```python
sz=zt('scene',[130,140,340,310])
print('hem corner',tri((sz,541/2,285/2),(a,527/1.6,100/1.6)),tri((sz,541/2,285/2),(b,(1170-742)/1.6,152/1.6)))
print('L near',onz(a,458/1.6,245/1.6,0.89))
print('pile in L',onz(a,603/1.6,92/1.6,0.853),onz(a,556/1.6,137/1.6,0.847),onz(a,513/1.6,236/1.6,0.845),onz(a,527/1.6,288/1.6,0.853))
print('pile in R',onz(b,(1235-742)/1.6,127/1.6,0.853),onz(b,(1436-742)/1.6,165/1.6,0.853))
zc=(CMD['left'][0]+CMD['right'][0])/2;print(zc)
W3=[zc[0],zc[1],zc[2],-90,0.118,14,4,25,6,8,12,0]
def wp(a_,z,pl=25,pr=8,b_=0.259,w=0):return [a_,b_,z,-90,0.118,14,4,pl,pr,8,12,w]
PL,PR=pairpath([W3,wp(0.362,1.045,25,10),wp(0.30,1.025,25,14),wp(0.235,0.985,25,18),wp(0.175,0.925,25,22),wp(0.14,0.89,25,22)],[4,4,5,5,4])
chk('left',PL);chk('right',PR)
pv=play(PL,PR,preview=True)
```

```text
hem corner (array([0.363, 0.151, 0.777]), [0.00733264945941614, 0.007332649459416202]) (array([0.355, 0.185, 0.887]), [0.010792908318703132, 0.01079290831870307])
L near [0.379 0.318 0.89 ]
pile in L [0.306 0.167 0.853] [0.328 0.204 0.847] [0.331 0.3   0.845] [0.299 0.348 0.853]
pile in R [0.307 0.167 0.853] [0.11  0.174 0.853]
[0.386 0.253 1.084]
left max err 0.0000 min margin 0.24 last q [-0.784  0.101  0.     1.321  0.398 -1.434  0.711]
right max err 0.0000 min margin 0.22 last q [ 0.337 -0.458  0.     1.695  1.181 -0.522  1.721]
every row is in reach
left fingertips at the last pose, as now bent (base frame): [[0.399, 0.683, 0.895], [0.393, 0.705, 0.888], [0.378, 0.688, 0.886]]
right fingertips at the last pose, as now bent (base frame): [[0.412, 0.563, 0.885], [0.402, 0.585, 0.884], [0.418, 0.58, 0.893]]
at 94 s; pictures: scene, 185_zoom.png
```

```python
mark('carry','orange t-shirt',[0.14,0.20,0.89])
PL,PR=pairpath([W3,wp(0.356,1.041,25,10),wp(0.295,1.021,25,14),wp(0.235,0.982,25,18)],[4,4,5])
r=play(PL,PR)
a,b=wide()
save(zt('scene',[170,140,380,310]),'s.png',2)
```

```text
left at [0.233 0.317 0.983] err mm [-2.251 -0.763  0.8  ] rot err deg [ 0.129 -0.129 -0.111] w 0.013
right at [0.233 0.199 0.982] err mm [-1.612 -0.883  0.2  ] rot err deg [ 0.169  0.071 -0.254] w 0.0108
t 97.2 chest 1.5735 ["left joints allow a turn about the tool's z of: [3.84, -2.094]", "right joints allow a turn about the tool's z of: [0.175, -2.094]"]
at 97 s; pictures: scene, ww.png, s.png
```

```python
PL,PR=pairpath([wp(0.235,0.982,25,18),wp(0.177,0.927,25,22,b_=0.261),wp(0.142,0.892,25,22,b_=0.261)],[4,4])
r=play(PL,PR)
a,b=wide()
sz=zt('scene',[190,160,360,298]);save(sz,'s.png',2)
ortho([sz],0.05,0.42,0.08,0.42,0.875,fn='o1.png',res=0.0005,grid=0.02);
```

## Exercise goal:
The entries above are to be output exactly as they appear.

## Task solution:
```python
sz=zt('scene',[130,140,340,310])
print('hem corner',tri((sz,541/2,285/2),(a,527/1.6,100/1.6)),tri((sz,541/2,285/2),(b,(1170-742)/1.6,152/1.6)))
print('L near',onz(a,458/1.6,245/1.6,0.89))
print('pile in L',onz(a,603/1.6,92/1.6,0.853),onz(a,556/1.6,137/1.6,0.847),onz(a,513/1.6,236/1.6,0.845),onz(a,527/1.6,288/1.6,0.853))
print('pile in R',onz(b,(1235-742)/1.6,127/1.6,0.853),onz(b,(1436-742)/1.6,165/1.6,0.853))
zc=(CMD['left'][0]+CMD['right'][0])/2;print(zc)
W3=[zc[0],zc[1],zc[2],-90,0.118,14,4,25,6,8,12,0]
def wp(a_,z,pl=25,pr=8,b_=0.259,w=0):return [a_,b_,z,-90,0.118,14,4,pl,pr,8,12,w]
PL,PR=pairpath([W3,wp(0.362,1.045,25,10),wp(0.30,1.025,25,14),wp(0.235,0.985,25,18),wp(0.175,0.925,25,22),wp(0.14,0.89,25,22)],[4,4,5,5,4])
chk('left',PL);chk('right',PR)
pv=play(PL,PR,preview=True)
```

```text
hem corner (array([0.363, 0.151, 0.777]), [0.00733264945941614, 0.007332649459416202]) (array([0.355, 0.185, 0.887]), [0.010792908318703132, 0.01079290831870307])
L near [0.379 0.318 0.89 ]
pile in L [0.306 0.167 0.853] [0.328 0.204 0.847] [0.331 0.3   0.845] [0.299 0.348 0.853]
pile in R [0.307 0.167 0.853] [0.11  0.174 0.853]
[0.386 0.253 1.084]
left max err 0.0000 min margin 0.24 last q [-0.784  0.101  0.     1.321  0.398 -1.434  0.711]
right max err 0.0000 min margin 0.22 last q [ 0.337 -0.458  0.     1.695  1.181 -0.522  1.721]
every row is in reach
left fingertips at the last pose, as now bent (base frame): [[0.399, 0.683, 0.895], [0.393, 0.705, 0.888], [0.378, 0.688, 0.886]]
right fingertips at the last pose, as now bent (base frame): [[0.412, 0.563, 0.885], [0.402, 0.585, 0.884], [0.418, 0.58, 0.893]]
at 94 s; pictures: scene, 185_zoom.png
```

```python
mark('carry','orange t-shirt',[0.14,0.20,0.89])
PL,PR=pairpath([W3,wp(0.356,1.041,25,10),wp(0.295,1.021,25,14),wp(0.235,0.982,25,18)],[4,4,5])
r=play(PL,PR)
a,b=wide()
save(zt('scene',[170,140,380,310]),'s.png',2)
```

```text
left at [0.233 0.317 0.983] err mm [-2.251 -0.763  0.8  ] rot err deg [ 0.129 -0.129 -0.111] w 0.013
right at [0.233 0.199 0.982] err mm [-1.612 -0.883  0.2  ] rot err deg [ 0.169  0.071 -0.254] w 0.0108
t 97.2 chest 1.5735 ["left joints allow a turn about the tool's z of: [3.84, -2.094]", "right joints allow a turn about the tool's z of: [0.175, -2.094]"]
at 97 s; pictures: scene, ww.png, s.png
```

```python
PL,PR=pairpath([wp(0.235,0.982,25,18),wp(0.177,0.927,25,22,b_=0.261),wp(0.142,0.892,25,22,b_=0.261)],[4,4])
r=play(PL,PR)
a,b=wide()
sz=zt('scene',[190,160,360,298]);save(sz,'s.png',2)
ortho([sz],0.05,0.42,0.08,0.42,0.875,fn='o1.png',res=0.0005,grid=0.02);
```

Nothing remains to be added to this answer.